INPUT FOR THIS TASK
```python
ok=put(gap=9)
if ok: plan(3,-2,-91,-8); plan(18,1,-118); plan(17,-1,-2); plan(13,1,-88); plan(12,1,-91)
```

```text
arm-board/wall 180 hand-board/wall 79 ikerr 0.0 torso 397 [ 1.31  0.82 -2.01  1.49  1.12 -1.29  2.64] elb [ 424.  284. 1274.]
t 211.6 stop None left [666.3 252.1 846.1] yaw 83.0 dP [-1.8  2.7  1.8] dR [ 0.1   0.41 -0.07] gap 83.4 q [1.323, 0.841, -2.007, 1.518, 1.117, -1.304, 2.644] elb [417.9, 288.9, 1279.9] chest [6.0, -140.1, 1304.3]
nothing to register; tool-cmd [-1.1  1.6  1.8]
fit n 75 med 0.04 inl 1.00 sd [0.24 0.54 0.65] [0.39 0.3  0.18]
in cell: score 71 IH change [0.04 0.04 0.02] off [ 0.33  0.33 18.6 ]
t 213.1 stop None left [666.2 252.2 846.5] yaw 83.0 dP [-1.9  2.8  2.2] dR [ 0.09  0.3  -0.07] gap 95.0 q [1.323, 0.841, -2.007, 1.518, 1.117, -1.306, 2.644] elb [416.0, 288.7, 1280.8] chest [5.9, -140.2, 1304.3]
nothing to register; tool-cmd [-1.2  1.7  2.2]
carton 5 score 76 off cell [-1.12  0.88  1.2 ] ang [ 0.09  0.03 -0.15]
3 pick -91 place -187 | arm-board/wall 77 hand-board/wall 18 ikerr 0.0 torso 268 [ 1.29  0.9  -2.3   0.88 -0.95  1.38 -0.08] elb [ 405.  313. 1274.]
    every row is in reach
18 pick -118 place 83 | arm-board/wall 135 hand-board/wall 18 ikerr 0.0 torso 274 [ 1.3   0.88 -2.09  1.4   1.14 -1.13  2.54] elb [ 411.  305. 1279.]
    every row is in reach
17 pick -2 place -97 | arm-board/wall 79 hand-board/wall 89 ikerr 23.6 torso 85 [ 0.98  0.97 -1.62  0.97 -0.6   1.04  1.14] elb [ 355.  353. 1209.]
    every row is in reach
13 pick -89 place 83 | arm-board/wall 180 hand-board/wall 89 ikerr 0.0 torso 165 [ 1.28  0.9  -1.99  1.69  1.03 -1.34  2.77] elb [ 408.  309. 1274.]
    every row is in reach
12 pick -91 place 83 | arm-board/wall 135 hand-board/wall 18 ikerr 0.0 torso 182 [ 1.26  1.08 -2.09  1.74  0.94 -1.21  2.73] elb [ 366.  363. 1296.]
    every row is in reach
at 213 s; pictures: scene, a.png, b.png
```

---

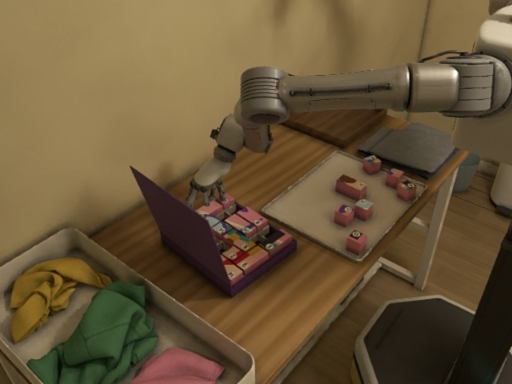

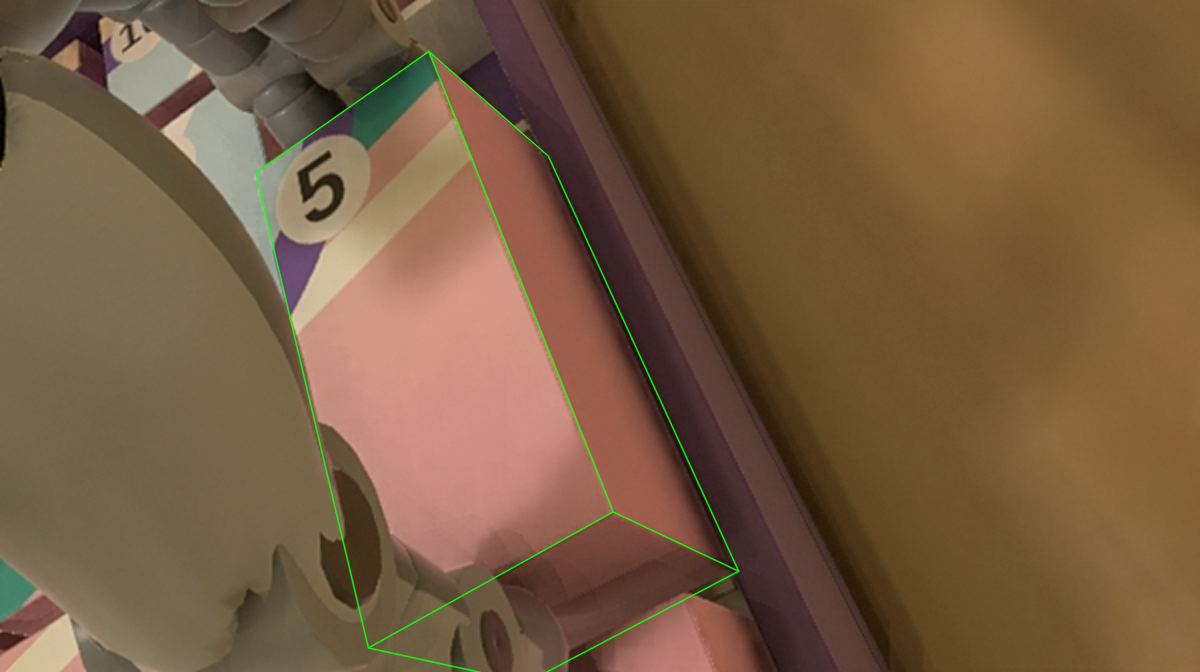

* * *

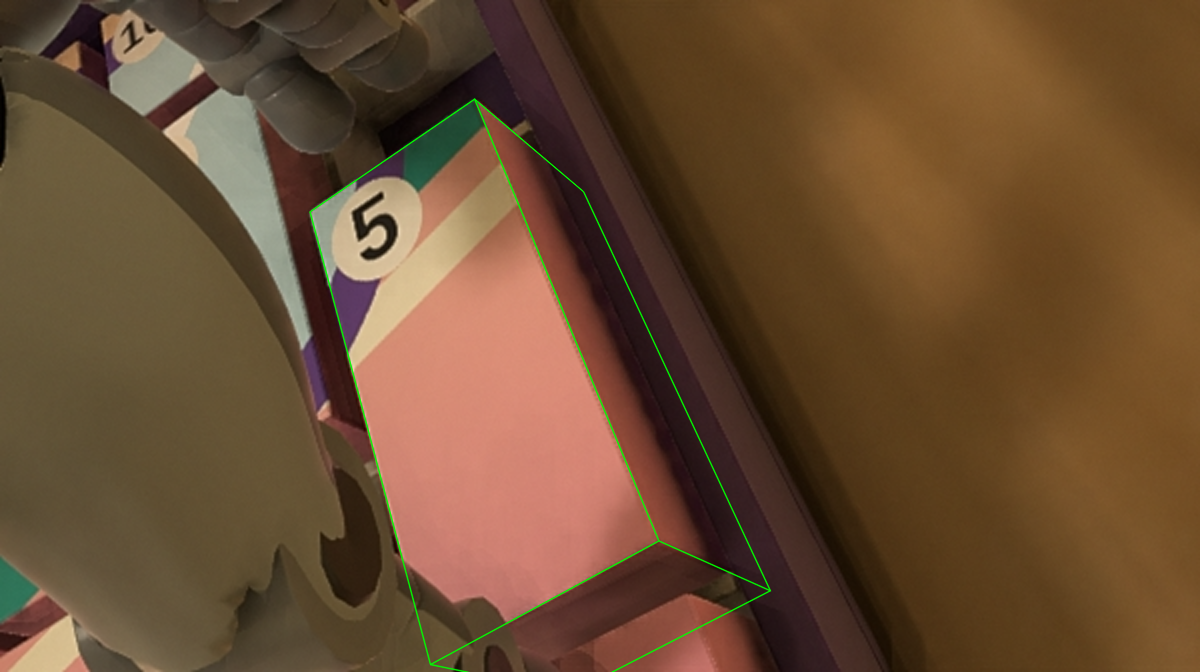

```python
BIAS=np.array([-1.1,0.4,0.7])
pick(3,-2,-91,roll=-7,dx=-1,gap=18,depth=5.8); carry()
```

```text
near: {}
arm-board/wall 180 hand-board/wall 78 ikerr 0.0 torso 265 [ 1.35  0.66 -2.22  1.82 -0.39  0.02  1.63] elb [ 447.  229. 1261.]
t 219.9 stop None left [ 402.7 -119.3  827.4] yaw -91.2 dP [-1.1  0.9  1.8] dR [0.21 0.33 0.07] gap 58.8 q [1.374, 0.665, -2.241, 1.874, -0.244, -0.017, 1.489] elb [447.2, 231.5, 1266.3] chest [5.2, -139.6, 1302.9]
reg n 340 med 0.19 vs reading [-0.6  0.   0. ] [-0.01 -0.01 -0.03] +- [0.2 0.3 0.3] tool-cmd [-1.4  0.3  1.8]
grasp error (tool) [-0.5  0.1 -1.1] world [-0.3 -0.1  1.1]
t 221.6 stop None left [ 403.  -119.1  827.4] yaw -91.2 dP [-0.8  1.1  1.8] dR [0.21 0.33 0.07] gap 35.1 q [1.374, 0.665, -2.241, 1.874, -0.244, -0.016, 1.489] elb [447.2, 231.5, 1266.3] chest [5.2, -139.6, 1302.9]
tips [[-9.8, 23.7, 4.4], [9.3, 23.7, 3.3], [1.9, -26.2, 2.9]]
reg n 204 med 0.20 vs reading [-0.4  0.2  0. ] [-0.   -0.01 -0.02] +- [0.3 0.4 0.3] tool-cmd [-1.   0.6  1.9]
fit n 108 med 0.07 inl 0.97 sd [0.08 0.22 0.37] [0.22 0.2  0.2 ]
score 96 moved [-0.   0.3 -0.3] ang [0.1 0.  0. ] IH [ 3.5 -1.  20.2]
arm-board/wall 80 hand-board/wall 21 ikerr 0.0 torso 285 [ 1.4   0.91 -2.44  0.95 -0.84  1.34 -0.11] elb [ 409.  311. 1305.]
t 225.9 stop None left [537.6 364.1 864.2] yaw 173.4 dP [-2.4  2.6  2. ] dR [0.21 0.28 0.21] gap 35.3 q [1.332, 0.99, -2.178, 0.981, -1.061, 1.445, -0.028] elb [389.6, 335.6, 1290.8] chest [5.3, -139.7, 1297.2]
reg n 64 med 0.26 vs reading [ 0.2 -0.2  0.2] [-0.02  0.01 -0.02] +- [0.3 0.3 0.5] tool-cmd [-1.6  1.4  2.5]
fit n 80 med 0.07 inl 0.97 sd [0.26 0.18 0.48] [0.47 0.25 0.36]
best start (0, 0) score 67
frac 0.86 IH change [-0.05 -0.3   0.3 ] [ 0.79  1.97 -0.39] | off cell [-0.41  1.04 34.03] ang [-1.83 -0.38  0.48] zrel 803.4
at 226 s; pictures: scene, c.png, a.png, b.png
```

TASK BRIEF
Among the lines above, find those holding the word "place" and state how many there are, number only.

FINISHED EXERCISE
5